Он прописал мне что-то, и я ушел к себе.
– Робби, – спросила Пат из своей комнаты. – Что он сказал?
– Некоторое время мне нельзя к тебе заходить, – ответил я через дверь. – Строжайший запрет. Опасность заражения.
– Вот видишь, – сказала она испуганно. – Я ведь всё время говорила, чтоб ты не делал этого.
– Опасно для тебя, Пат, не для меня.
– Не болтай чепухи, – сказала она. – Скажи, что с тобой?
– Это именно так. Сестра! – Я подозвал сестру, которая принесла мне лекарство. – Скажите мадемуазель Хольман, у кого из нас болезнь более заразная.
– У господина Локампа, – сказала сестра. – Ему нельзя заходить к вам, чтобы он вас не заразил.
Пат недоверчиво глядела то на сестру, то на меня. Я показал ей через дверь лекарство. Она сообразила, что это правда, и рассмеялась. Она смеялась до слез и закашлялась так мучительно, что сестра бросилась к ней, чтобы поддержать.
– Господи, – шептала она, – милый, ведь это смешно. Ты выглядишь таким гордым.
Весь вечер она была весела. Разумеется, я не покидал ее. Напялив теплое пальто и укутав шею шарфом, я сидел до полуночи на балконе, – в одной руке сигара, в другой – бокал, в ногах – бутылка коньяка. Я рассказывал ей истории из моей жизни, и меня то и дело прерывал и вдохновлял ее тихий щебечущий смех; я сочинял сколько мог, лишь бы вызвать хоть мимолетную улыбку на ее лице. Радовался своему лающему кашлю, выпил всю бутылку и наутро был здоров.
x x x
Опять дул фен. От ветра дребезжали окна, тучи нависали всё ниже, снег начинал сдвигаться, по ночам в горах шумели обвалы; больные лежали возбужденные, нервничали, не спали и прислушивались. На укрытых от ветра откосах уже начали расцветать крокусы, и на дороге среди санок появились первые повозки на высоких колесах.

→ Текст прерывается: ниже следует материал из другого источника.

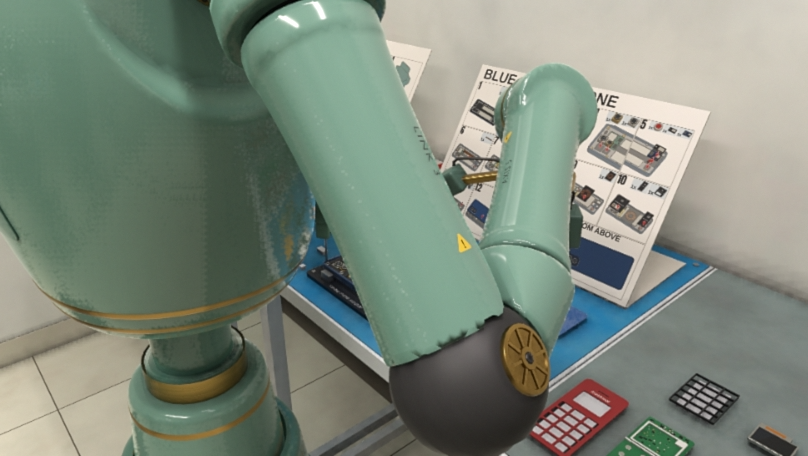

Пат всё больше слабела. Она не могла уже вставать. По ночам у нее бывали частые приступы удушья. Тогда она серела от смертельного страха. Я сжимал ее влажные бессильные руки.

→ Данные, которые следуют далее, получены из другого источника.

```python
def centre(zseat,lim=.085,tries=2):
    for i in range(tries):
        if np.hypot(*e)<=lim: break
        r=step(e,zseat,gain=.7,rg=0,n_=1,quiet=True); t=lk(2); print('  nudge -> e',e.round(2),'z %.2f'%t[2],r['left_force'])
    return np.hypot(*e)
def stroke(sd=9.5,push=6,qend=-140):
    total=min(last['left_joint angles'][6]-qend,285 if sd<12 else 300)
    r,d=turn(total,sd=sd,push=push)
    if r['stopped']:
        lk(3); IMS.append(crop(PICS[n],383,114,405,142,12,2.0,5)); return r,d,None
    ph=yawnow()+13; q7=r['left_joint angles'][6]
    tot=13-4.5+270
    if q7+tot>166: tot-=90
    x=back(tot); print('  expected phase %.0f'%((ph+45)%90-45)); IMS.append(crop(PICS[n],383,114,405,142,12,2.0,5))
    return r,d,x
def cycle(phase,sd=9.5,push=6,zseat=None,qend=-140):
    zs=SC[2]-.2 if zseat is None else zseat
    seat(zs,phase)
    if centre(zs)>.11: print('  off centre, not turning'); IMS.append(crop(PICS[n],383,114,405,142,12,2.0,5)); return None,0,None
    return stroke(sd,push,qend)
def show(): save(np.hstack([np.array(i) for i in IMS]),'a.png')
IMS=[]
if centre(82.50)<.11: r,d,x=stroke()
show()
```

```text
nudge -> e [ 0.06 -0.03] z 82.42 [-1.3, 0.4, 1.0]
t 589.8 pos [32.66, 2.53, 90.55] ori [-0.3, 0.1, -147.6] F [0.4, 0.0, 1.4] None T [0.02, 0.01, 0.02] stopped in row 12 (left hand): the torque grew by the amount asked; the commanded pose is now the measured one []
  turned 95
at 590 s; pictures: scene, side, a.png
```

– Только бы пережить этот час, – хрипела она. – Только этот час, Робби. Именно в это время они умирают…
Она боялась последнего часа перед рассветом. Она была уверена, что тайный поток жизни становится слабее и почти угасает именно в этот последний час ночи. И только этого часа она боялась и не хотела оставаться одна. В другое время она была такой храброй, что я не раз стискивал зубы, глядя на нее.

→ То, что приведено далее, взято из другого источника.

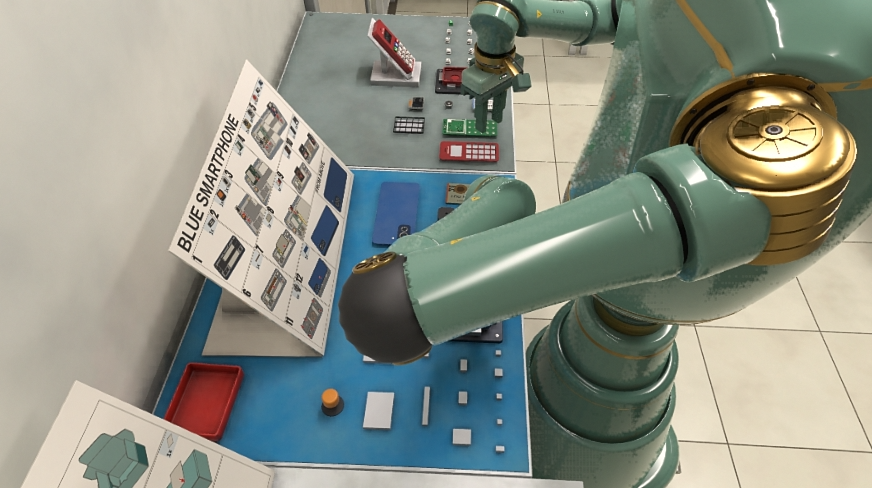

Свою кровать я перенес в ее комнату и подсаживался к Пат каждый раз, когда она просыпалась и в ее глазах возникала отчаянная мольба. Часто думал я об ампулах морфия в моем чемодане; я пустил бы их в ход без колебаний, если бы не видел, с какой благодарной радостью встречает Пат каждый новый день.